1921–22 FAI Cup

Tournament details
- Country: Ireland
- Dates: 14 January–8 April 1922
- Teams: 11

Final positions
- Champions: St James's Gate (1st title)
- Runners-up: Shamrock Rovers

Tournament statistics
- Matches played: 13
- Goals scored: 48 (3.69 per match)

= 1921–22 FAI Cup =

The FAI Cup 1921-22 was the first ever edition of Ireland's premier cup competition, The Football Association of Ireland Challenge Cup or FAI Cup. The tournament began on 14 January 1922 and concluded on 8 April with the final replay held at Dalymount Park, Dublin. An official attendance of 10,000 people watched St James's Gate complete the League and Cup Double by defeating Shamrock Rovers in a fixture marred by violence.
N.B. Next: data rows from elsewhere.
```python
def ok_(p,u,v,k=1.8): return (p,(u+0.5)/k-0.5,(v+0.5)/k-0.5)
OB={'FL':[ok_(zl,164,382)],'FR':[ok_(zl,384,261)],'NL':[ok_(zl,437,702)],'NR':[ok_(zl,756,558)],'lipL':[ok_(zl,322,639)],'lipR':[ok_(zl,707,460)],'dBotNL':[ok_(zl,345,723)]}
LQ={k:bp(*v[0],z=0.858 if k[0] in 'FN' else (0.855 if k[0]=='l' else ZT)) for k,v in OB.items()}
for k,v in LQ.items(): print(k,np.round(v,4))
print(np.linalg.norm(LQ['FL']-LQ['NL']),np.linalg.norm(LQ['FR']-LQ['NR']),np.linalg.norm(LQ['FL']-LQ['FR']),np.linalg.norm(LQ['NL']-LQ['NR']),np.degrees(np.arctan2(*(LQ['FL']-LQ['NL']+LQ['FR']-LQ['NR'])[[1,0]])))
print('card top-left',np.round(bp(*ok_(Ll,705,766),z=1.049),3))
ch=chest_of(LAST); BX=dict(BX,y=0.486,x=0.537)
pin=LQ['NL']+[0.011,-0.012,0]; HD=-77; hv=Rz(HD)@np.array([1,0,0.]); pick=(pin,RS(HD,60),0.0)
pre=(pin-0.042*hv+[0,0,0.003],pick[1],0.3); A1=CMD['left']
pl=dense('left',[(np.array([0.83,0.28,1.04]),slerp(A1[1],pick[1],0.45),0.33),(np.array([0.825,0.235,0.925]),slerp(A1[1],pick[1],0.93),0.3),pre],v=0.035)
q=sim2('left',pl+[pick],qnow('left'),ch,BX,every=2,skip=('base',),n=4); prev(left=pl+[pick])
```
The winning goal was scored by John "Jack" Kelly.

==First round==

| Tie no | Home team | Score | Away team | Date |
|---|---|---|---|---|
| 1 | Dublin United | 8-1 | Frankfort | 14 January 1922 |
| 2 | Olympia | 1-3 | Shamrock Rovers | 14 January 1922 |
| 3 | St James's Gate | 3-1 | Jacobs | 14 January 1922 |
| 4 | West Ham Belfast | 0-0 | Shelbourne | 14 January 1922 |
| replay | Shelbourne | 2-1 | West Ham Belfast | 21 January 1922 |
| 5 | YMCA | 3-4 | Athlone Town | 14 January 1922 |

| Bye | Bohemians |

==Second round==

| Tie no | Home team | Score | Away team | Date |
|---|---|---|---|---|
| 1 | Bohemians | 7-1 | Athlone Town | 28 January 1922 |
| 2 | Shamrock Rovers | 5-1 | Dublin United | 28 January 1922 |

| Bye | Shelbourne |
| Bye | St James's Gate |

==Semi-finals==

18 February, 1922
St James's Gate 0-0 Shelbourne
----
25 February, 1922
Shamrock Rovers 1-0 Bohemians
  Shamrock Rovers: Flood

=== Semi-final Replay===

4 March, 1922
St James's Gate 2-1 Shelbourne
  St James's Gate: Duncan, Dowdall
  Shelbourne: Hamilton

==Final==

17 March, 1922
St James's Gate 1-1 Shamrock Rovers
  St James's Gate: Kelly
  Shamrock Rovers: Campbell

St James's Gate:
| GK | | Coleman |
| FB | | Murphy |
| HB | | Kavanagh |
| FW | | McKay |
| FW | | Heaney |
| FW | | Carter |
| FW | | Carey |
| FW | | Kelly |
| FW | | Duncan |
| FW | | Dowdall |
| FW | | Gargan |
Shamrock Rovers:
| GK | | Nagle |
| FB | | Kelly |
| FB | | Warren |
| HB | | Glen |
| FW | | Byrne |
| FW | | Birthistle |
| FW | | Campbell |
| FW | | Cowzer |
| FW | | Flood |
| FW | | Fullam |
| FW | | Doyle |

===Final replay===
8 April, 1922
St James's Gate 1-0 Shamrock Rovers
  St James's Gate: Kelly 43

St James's Gate:
| GK | | Coleman |
| FB | | Murphy |
| HB | | Kavanagh |
| FW | | McKay |
| FW | | Heaney |
| FW | | O'Shea |
| FW | | Carey |
| FW | | Kelly |
| FW | | Duncan |
| FW | | Dowdall |
| FW | | Gargan |
Shamrock Rovers:
| GK | | Nagle |
| FB | | Kelly |
| FB | | Warren |
| HB | | Glen |
| FW | | Byrne |
| FW | | Birthistle |
| FW | | Campbell |
| FW | | Cowzer |
| FW | | Flood |
| FW | | Fullam |
| FW | | Doyle |

==Notes==

A. Attendances were calculated using gate receipts which limited their accuracy as a large proportion of people, particularly children, attended football matches in Ireland throughout the 20th century for free by a number of means.